Published by rudy Date posted on January 5, 2011

Nearly one-fourth of the nation’s labor force of 58.8 million workers (the estimate of the National Statistics Office, 2008) suffers the fate of the unemployed and underemployed. Those who are caught in this condition are found in the urban slums and in the poor provinces. These people live in uncertainty about what to feed the family. Some are homeless. Many of them are perennial wards of state charity.

Those who fail in their endeavor to find gainful and respectable income suffer further in their social well-being. They fall to a life of crime, mendicancy, or in the case of the most desperate, prostitution and other uncalled for misfortunes that the poor are always exposed to.

To lick the problem of unemployment and underemployment, the government must bring about effective economic policies that enlarge the economy. Not dole-outs. Not just jobs. Not just economic growth. The quality of the growth must be so designed as to give the poor employment while taking the whole economy upward.

We need to eradicate the sight of beggars lurking at street corners. We need to give more productive jobs to vendors who sell us food and wares who roam the in the city’s dangerous road traffic jams. We need to put children who sell us sampaguita garlands or begging for alms out of the night and into schools during the day.

Such are the essentials behind the proposal to have special economic labor employment zones to give jobs to the family providers. There are groups that will oppose this proposal.

Based on their past actions, the first ones to raise objections will be organized labor and those groups who think they have better ideas. They are groups who keep supporting high legislated labor standards. They say they want the state to support a “living” minimum wage. They want to protect labor from exploitation, abuse, and arbitrary judgments about their employment status. Good causes of course! Yet in their world, the ideal is often far from the reality of pragmatic market solutions to solve the problems of the poor.

There are also groups from all shades of ideology. They speak about social programs affecting the poor, the rights of man, and the idea of fairness and equity. Then there are causes with labels: socialism, communism, peasant movements, human rights and dignity, land reform – it is possible to list many such programs of action.

The greatest turnaround of ideas took place in the 1990s. That was when the centrally planned economies of the Soviet Union and its Eastern European communist allies totally collapsed. Ever since, these countries have had to reinvent themselves. China of course – and now Vietnam – have been reinventing themselves through concessions toward market realism that have created prosperity in these countries.

Organized labor has its reasons. For decades it has fought to raise work standards in the nation, especially when those standards were below those in the world. It has been in the forefront to make upward revisions of the regional wage patterns.
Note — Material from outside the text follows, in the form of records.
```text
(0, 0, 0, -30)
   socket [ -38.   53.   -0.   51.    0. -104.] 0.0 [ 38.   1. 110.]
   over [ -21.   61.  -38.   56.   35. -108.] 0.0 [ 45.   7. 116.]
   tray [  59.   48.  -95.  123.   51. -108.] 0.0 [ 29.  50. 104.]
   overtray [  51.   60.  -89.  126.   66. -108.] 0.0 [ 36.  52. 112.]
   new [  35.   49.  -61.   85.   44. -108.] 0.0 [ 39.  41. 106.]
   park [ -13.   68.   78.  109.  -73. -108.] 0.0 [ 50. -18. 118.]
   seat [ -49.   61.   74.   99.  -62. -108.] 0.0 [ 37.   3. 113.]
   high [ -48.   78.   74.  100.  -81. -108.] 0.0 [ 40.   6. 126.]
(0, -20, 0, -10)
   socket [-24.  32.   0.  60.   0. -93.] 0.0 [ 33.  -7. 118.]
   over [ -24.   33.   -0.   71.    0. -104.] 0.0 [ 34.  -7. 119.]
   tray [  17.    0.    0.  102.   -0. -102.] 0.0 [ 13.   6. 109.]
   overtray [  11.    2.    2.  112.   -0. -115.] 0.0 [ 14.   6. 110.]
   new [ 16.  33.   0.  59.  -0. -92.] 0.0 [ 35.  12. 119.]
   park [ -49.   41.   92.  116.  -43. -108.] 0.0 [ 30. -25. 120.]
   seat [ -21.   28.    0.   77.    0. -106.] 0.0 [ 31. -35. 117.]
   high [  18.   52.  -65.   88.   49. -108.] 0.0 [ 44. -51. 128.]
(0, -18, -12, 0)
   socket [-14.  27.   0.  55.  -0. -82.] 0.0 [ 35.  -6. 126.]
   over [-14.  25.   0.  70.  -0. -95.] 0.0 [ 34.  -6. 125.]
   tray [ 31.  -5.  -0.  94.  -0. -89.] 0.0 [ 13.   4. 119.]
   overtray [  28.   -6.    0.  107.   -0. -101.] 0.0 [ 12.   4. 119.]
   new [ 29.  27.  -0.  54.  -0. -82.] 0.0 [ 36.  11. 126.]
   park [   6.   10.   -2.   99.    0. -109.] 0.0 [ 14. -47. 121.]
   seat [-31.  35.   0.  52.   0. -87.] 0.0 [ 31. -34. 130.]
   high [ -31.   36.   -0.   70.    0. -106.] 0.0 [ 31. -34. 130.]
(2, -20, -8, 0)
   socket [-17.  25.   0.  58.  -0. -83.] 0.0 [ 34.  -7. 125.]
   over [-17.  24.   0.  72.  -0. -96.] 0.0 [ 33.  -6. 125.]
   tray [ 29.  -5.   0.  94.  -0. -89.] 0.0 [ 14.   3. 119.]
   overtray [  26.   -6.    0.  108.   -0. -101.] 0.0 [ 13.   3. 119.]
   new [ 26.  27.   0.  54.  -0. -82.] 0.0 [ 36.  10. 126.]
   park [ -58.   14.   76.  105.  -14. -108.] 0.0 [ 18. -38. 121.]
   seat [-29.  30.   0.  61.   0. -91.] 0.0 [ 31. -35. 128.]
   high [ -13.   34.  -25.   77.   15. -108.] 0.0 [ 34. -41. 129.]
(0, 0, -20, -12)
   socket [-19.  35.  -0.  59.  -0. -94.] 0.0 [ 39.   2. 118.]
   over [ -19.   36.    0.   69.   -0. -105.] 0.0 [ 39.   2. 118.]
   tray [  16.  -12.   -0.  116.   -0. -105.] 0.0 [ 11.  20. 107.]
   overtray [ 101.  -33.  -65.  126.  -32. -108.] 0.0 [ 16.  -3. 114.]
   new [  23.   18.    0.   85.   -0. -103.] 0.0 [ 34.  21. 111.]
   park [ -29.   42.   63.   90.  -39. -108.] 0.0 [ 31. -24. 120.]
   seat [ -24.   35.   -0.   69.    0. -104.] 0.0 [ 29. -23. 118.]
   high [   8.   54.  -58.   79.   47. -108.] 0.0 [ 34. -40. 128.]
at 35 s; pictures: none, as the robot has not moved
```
So long as labor is abundant, labor suffers a handicap. When labor got its wishes to have higher wage and labor standards enacted into policy, business found ways to respond appropriately. Business substituted machines for labor and those that still found the domestic costs too high migrated to other countries where wages were much lower and government regulations more permissive in welcoming business. Thus, it became much harder to attract capital to move into the country.

Labor union advocates often say that minimum wages and labor costs are only a small part of the cost of production. They say that electricity costs, corruption and other factors are as important in these costs. Of course! The nation needs to bring these costs down when possible. Labor costs are still uniquely important for the decisions of companies to stay or to leave the country.

Their reasoning fails to say that those who respond in this way are companies that continue to thrive under higher wage situations. The companies that consider labor costs to be important to their operations are no longer part of the domestic scene. They have already left the country.

The companies that use labor heavily are gone or going – textiles, garments, shoes, furniture, as typical examples have not made as big a dent on the economy as they have on the growth of other East Asian countries. The country’s high labor surplus continues to be all the more obvious as jobs get decimated by these company departures. The government must recognize that it is part of a competitive situation among countries as far as labor costs are concerned.

On the other hand, the country continues to grow with the hiring of labor in skill intensive jobs –electronics, back office work, call centers, and in traditional industries that require them. In these jobs the minimum wage is irrelevant. The wage level is conditioned by market scarcity arising from the volume of demand and the training costs for labor embedded in educational investment.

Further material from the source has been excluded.